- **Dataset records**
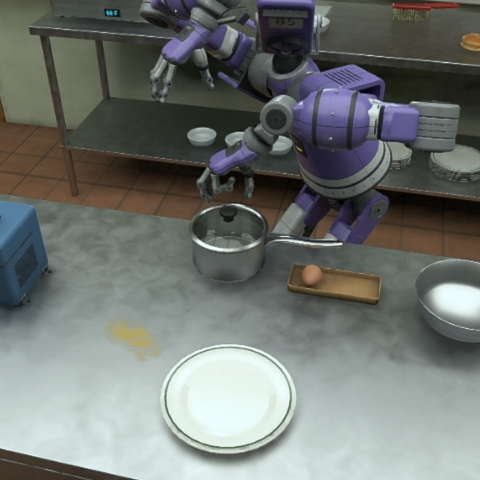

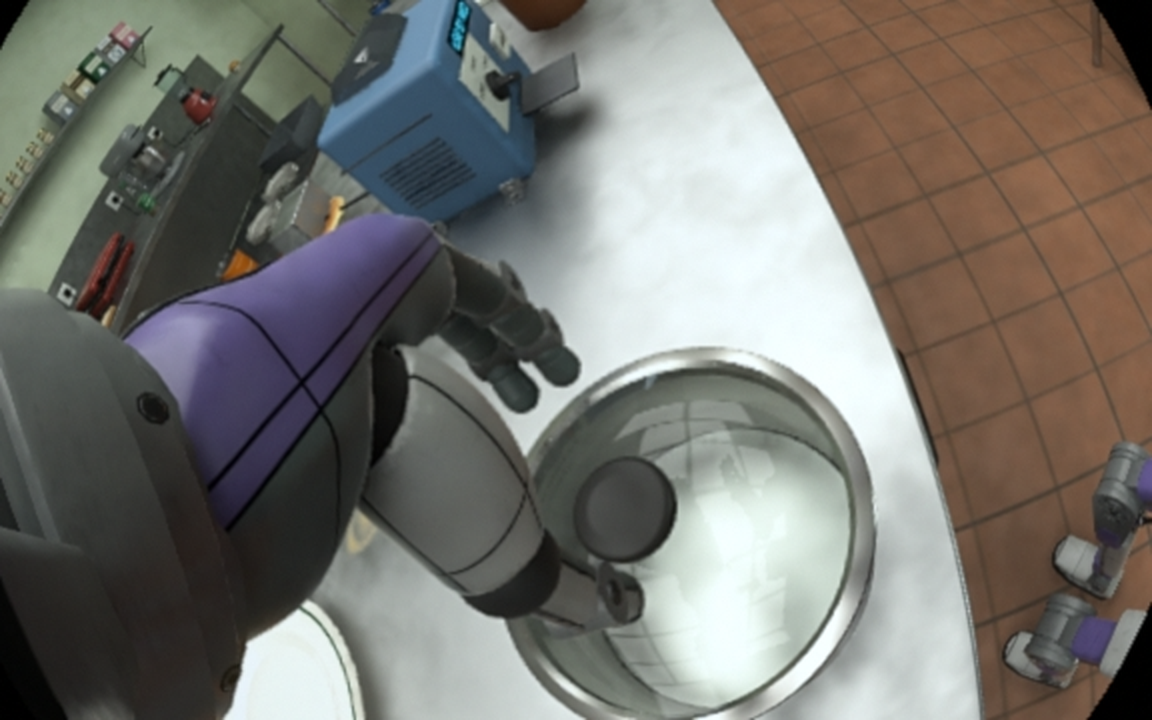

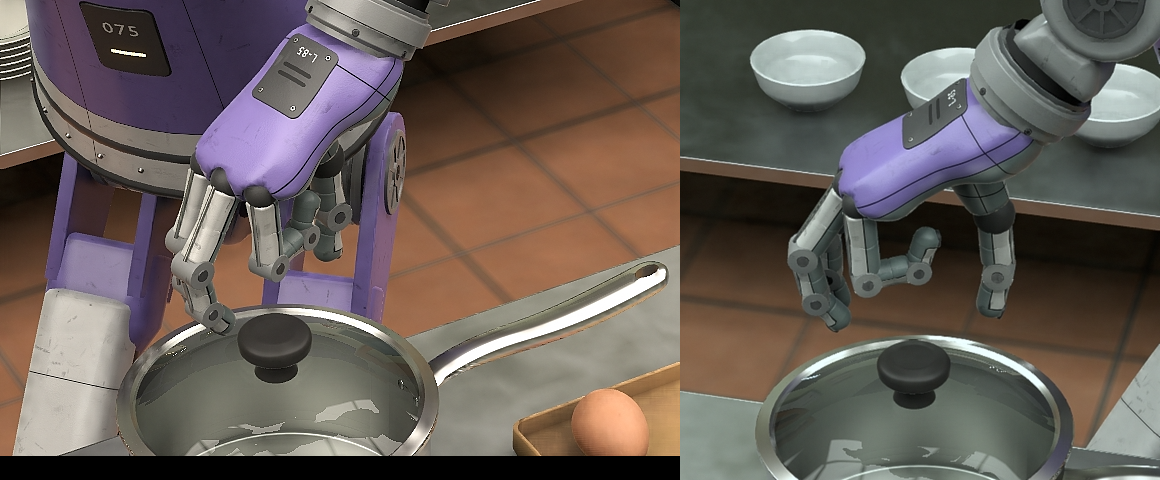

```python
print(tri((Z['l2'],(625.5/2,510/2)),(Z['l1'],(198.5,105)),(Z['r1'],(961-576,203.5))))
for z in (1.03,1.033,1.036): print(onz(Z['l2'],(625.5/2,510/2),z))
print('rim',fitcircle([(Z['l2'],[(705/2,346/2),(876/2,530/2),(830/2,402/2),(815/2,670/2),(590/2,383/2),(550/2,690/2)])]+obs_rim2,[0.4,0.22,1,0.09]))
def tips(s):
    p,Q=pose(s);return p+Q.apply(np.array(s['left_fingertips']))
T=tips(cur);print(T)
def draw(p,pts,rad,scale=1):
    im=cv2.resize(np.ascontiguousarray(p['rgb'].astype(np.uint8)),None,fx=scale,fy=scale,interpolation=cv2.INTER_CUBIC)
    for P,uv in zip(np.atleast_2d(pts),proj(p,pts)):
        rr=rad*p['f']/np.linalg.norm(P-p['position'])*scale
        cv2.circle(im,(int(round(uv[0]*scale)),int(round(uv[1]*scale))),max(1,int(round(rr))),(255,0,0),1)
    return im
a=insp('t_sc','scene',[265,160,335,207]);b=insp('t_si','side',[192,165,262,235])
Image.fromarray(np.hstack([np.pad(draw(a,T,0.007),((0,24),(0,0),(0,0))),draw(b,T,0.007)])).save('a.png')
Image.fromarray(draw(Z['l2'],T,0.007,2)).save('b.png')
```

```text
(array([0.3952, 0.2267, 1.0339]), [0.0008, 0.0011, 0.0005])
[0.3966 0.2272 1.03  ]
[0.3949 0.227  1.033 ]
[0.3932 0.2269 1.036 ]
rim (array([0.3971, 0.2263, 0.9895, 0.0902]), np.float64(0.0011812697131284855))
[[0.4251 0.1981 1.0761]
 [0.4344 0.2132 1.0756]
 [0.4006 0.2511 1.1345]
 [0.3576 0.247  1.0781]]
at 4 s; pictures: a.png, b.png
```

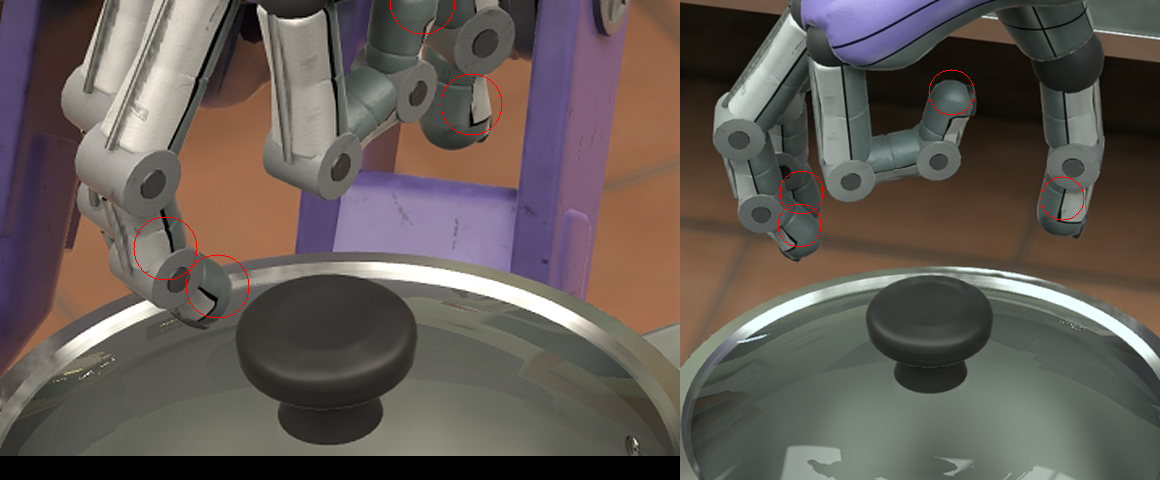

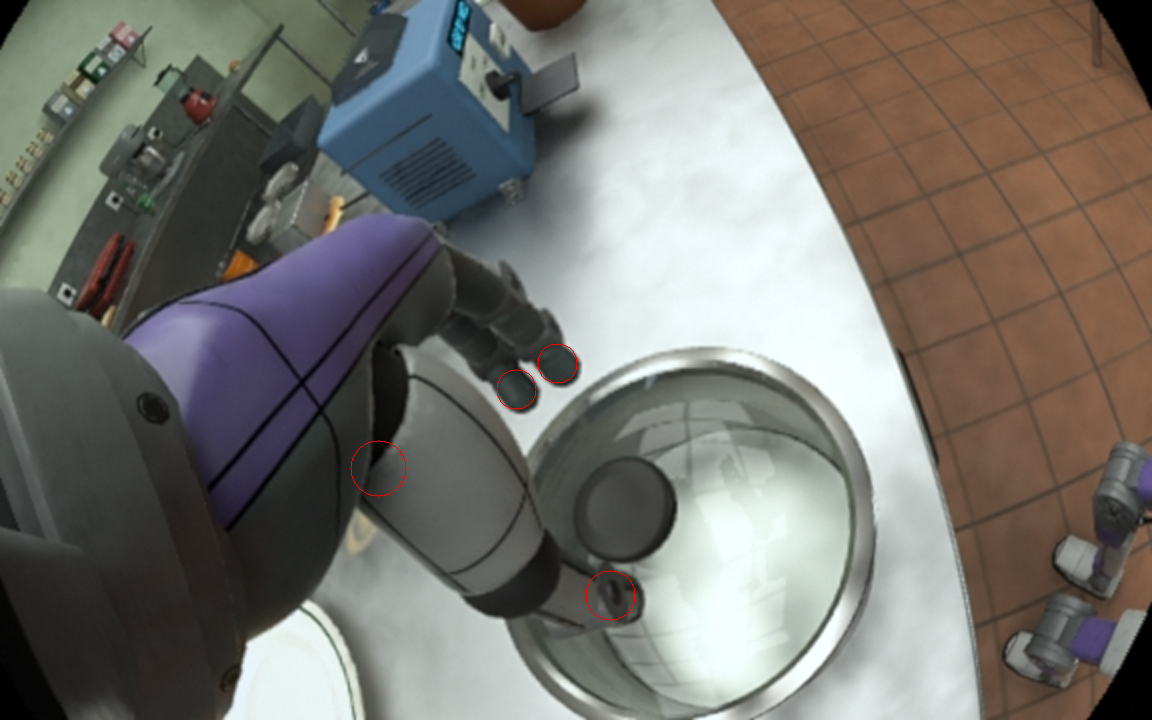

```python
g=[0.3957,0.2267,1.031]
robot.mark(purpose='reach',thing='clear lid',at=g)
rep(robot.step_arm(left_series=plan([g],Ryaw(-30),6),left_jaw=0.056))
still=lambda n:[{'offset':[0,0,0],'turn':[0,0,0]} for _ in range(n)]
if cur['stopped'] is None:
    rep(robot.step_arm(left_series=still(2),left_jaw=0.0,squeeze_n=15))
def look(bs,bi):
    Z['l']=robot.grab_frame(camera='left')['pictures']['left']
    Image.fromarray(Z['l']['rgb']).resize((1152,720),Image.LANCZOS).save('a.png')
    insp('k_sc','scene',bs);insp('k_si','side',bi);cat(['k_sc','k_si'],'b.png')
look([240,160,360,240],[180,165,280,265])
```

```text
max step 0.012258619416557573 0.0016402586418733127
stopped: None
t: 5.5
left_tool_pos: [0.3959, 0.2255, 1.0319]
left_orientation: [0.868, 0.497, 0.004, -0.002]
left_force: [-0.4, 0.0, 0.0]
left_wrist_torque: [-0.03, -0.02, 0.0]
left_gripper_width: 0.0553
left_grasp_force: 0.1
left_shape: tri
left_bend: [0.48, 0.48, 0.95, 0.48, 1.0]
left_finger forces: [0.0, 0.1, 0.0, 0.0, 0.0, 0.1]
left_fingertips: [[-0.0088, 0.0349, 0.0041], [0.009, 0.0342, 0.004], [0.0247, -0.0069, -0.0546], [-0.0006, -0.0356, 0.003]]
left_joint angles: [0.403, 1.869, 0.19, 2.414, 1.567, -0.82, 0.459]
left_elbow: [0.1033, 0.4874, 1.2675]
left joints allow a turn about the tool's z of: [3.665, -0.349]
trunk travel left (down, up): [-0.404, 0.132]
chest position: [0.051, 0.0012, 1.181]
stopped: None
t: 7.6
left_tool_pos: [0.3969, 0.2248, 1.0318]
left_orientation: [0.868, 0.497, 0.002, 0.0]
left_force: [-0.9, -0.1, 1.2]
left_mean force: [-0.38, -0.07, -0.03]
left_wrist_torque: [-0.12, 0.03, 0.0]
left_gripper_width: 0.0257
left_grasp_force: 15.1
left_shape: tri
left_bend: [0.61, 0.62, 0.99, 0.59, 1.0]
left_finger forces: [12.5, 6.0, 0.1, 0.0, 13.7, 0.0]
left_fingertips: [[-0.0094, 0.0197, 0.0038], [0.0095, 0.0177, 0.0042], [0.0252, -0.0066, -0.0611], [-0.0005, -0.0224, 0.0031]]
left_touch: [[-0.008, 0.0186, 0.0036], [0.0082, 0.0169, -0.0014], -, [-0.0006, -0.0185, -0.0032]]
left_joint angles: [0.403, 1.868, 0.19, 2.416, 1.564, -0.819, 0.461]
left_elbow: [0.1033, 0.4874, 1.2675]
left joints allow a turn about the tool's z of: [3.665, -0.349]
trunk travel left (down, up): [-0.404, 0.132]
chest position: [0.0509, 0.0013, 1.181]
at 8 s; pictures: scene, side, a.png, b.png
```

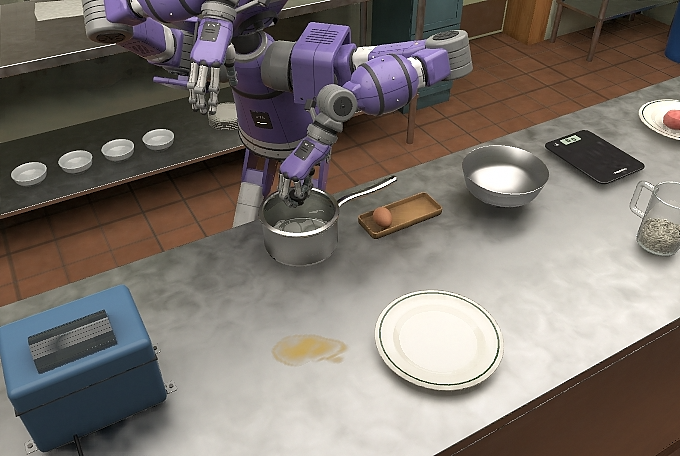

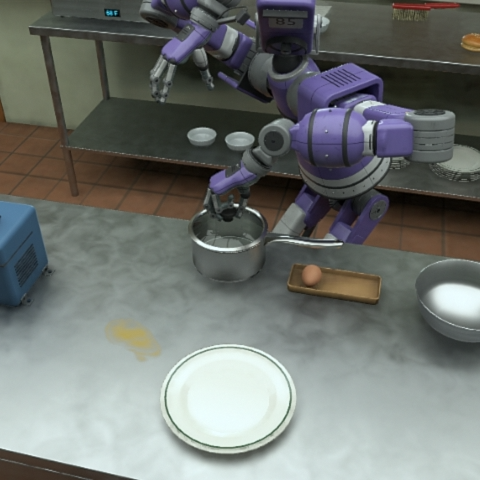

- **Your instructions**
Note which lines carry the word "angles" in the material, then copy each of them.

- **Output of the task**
left_joint angles: [0.403, 1.869, 0.19, 2.414, 1.567, -0.82, 0.459]
left_joint angles: [0.403, 1.868, 0.19, 2.416, 1.564, -0.819, 0.461]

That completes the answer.